Les verrines de Yaowarat

   Il est largement plus de midi dans Yaowarat, le quartier chinois de Bangkok.

Le soleil est très chaud et  tombe pratiquement à la verticale. Le vacarme des pots d'échappement est assourdissant. Chaque touk-touk ou moto qui passe en trombe me fait rentrer malgré moi la tête dans les épaules dans un mouvement réflexe, complètement inutile, pour tenter de me protéger du bruit. 

" — Vous êtes hyperacousique ! " avait laissé tomber l'ORL en haussant les épaules d'un air fataliste, il y a quelques mois

 

   Les trottoirs, bien trop étroits, sont envahis par une foule compacte qui déambule à toute petite vitesse, des gros sacs en plastique pendus au bout des bras.

Reste le bord de la chaussée, mais il est encombré de chaque côté de charrettes de vendeurs de comestibles à emporter et de véhicules garés en double file, en train d'être chargés ou déchargés de ballots de marchandises. Si l'on est un peu pressé – comme moi – il faut donc marcher dans la rue en anticipant visuellement la trajectoire probable des véhicules.

 

   J'entre dans une N-ième boutique chinoise, sans porte, très sombre, qui paraît presque noire en sortant du grand soleil. Le vieux Chinois est, comme il se doit, écroulé sur sa chaise derrière le comptoir et me regarde d'un air neutre.

À l'aide de mon thaï rudimentaire, je demande : " — Des antiquités ?

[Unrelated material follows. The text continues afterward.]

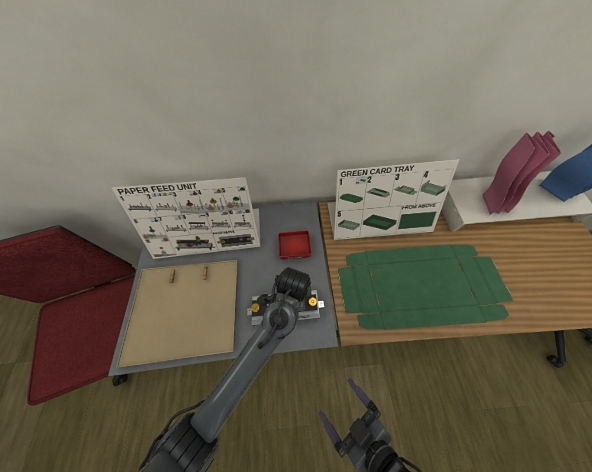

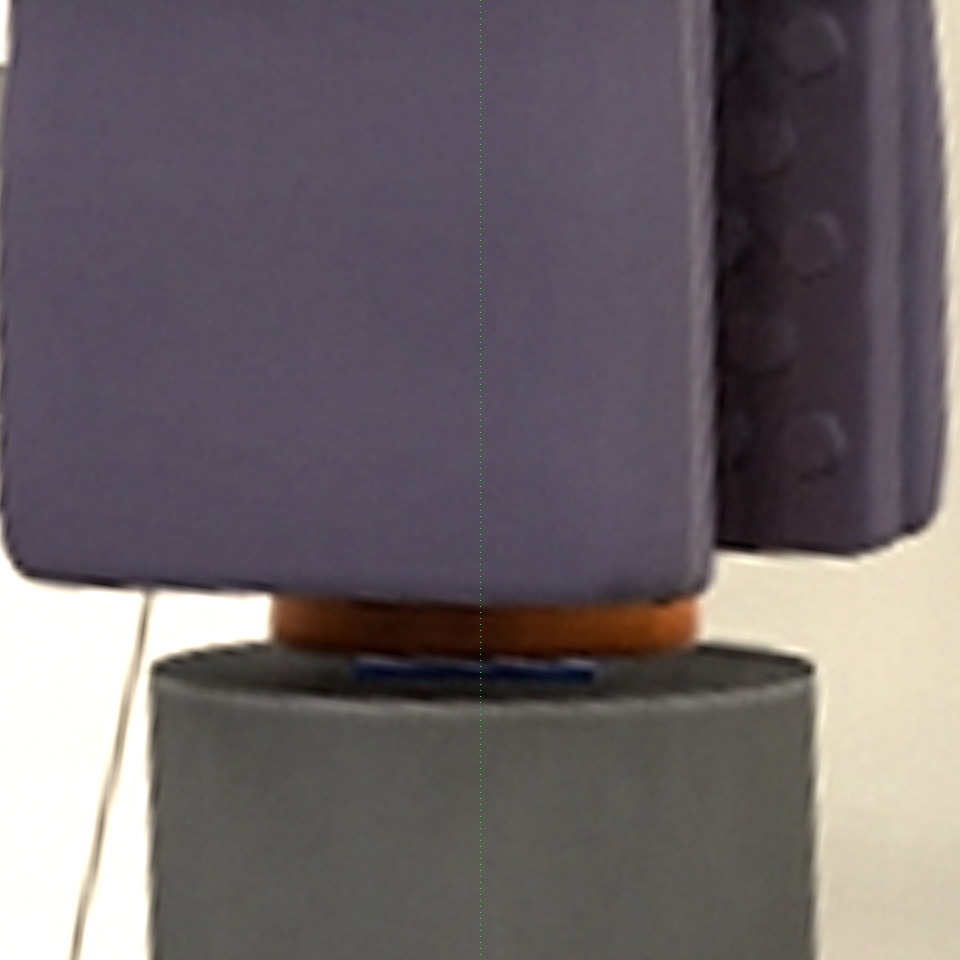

Ça l'a réveillé ! Soudainement enthousiaste, il répond avec un sourire : " — Mi ! " et me montre fièrement du doigt des étagères chargées de bric-à-brac. Je m'en approche et, du premier coup d'œil, comprend déjà qu'il n'y aura probablement rien pour moi. C'est bien comme d'habitude : des services à thé très poussiéreux – quoique fabriqués l'année dernière à Hong Kong – des bricoles indistinctes en laiton, devenues toutes noires avec le temps et la pollution et, bien entendu, les incontournables Trois Sages Fou Lou Shou, éternellement hilares, en porcelaine émaillée de couleurs criardes et disponibles dans toutes les tailles possibles.

 

   Mais, au milieu du fouillis, mon regard vient de scanner une silhouette déjà cataloguée dans mon subconscient…

Je prends l'objet en question en introduisant un doigt dans le trou situé à son sommet.

Elle est sale, mais c'en est bien une ! Et même pas fêlée !

 

   C'est une verrine de lampe à opium, du type appelé lampe de coolie par les collectionneurs. Elle mesure plus d'une vingtaine de centimètres et elle est même marquée d'un sceau doré…!

   Une excellente trouvaille ! Je demande par signes où est la base de la lampe. Le vieux marchand hausse les épaules.

Je la repose lentement, en simulant une grosse déception. Lui aussi paraît bien déçu car il imagine déjà sa vente ratée.

En réalité, j'exulte dans mon fort intérieur car il est bien plus rare de trouver une verrine sans sa base que l'inverse ! Et justement, j'en ai plusieurs à la maison, qui attendent désespérément un verre depuis longtemps.

Je vais lentement jusqu'au fond de la boutique sans rien trouver d'autre, puis reviens vers le marchand et, d'un air indifférent, demande : " — Combien ? "

Son prix est raisonnable mais je fais quand même une petite grimace, pour la forme, et baisse de vingt pour cent. Il prend alors un air de grande souffrance et offre dix pour cent. Je fais semblant d'hésiter un moment en tournant lentement l'objet entre mes doigts, puis accepte d'un signe de tête.

Pendant qu'il roule prestement l'objet dans une feuille de journal, je demande sans conviction :

—  D'autres ? 

À ma grande surprise, il répond encore " — Mi ! " et plonge sous le comptoir.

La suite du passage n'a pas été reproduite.